Rakewell needs no reminding of the power of a good portrait, but it seems that nearly everyone else did. Providing a surprise refresher course is a painting of former British prime minister Theresa May. The portrait by Saied Dai was commissioned by the Speaker’s Advisory Committee on Works of Art (let’s just say Parliament) and unveiled this week to a wildly enthusiastic response. Although the reputation of the MP for Maidenhead has risen during the chaotic tenures of her successors (at three and counting since July 2019), it seems fair to say that the UK is not full of Theresa May-stans who have been too shy to declare their devotion until now.

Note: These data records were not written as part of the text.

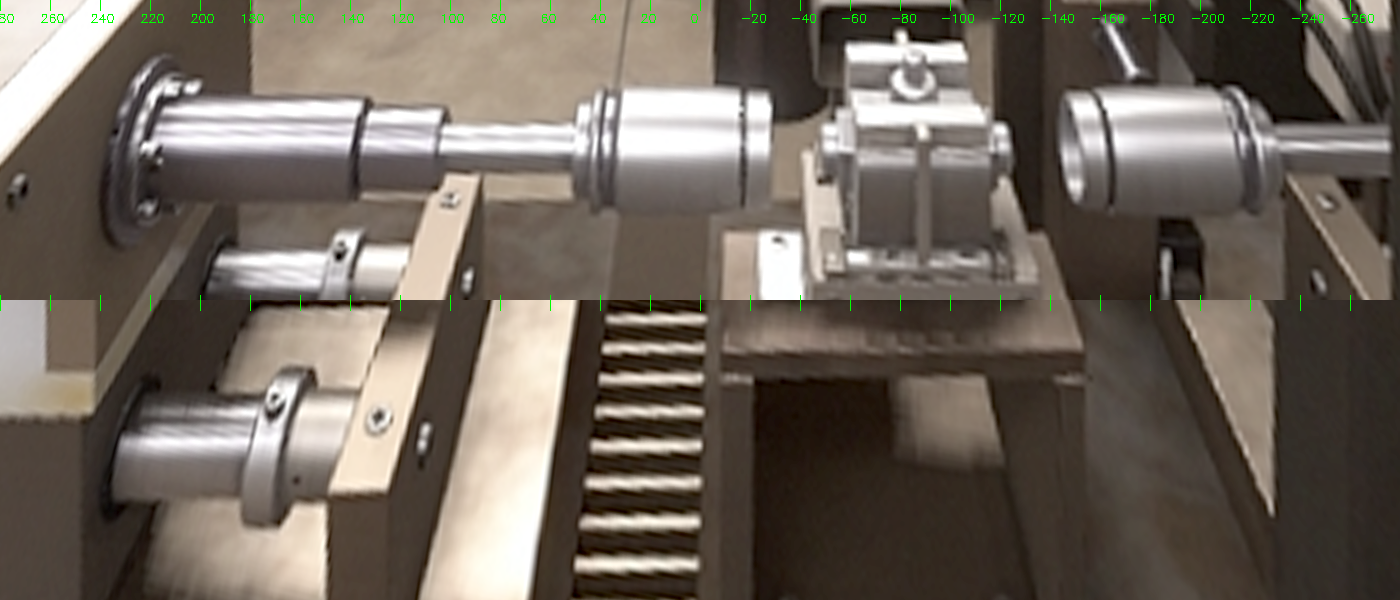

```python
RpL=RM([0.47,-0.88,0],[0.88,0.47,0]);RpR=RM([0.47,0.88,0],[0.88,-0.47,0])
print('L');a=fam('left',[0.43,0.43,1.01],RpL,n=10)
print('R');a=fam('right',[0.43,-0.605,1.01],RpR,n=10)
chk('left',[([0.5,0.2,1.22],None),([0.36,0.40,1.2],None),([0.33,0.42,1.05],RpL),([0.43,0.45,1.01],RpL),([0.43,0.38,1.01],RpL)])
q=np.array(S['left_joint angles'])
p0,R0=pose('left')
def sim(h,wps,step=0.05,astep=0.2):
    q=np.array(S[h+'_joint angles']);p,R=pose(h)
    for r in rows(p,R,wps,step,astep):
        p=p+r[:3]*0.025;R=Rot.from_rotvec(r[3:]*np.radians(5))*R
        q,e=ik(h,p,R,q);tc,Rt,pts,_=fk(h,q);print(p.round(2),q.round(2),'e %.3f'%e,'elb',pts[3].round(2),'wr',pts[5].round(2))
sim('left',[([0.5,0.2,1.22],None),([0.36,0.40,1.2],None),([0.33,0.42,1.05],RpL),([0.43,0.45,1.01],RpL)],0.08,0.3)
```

The Rt Hon Theresa May MP (2023), Saied Dai. Photo: Peter Stone; © UK Parliament WOA 7741

The vibe, for most observers, has been Weimar – and the work does seem to owe something to the Neue Sachlichkeit. Your roving correspondent might also argue for a touch of Tamara de Lempicka-meets-Florentine Mannerism in the draping of the green fabric. Some critics have detected a military air in May’s wearing of her coat around her shoulders – and a Napoleonic hint in the placing of her right hand. And is it going to far to describe the blue of her jacket as Prussian blue? Praise of the portrait has often been accompanied with twinges of regret about the policies of its subject – but Rakewell can only commend the power of art to elevate, with a good portrait still winning over even the most polished photograph.

Cosimo de Medici in Armour (c. 1545), Bronzino.

Cosimo de Medici in Armour (c. 1545), Bronzino. Museo Nacional Thyssen-Bornemisza, Madrid

In May’s case, a direct comparison can be made with Annie Leibovitz’s portraits for the April 2017 issue of Vogue. The feature opened with May sitting on a green sofa and wearing a royal blue dress and coat. That coat was also draped around her shoulders, but the photographs capture a politician who seems to have wandered into a hostile environment of her own choosing. Dai’s portrait, by contrast, seems to depict May as she would like to be seen: too late for her political career but not, it turns out, for a flattering epitaph.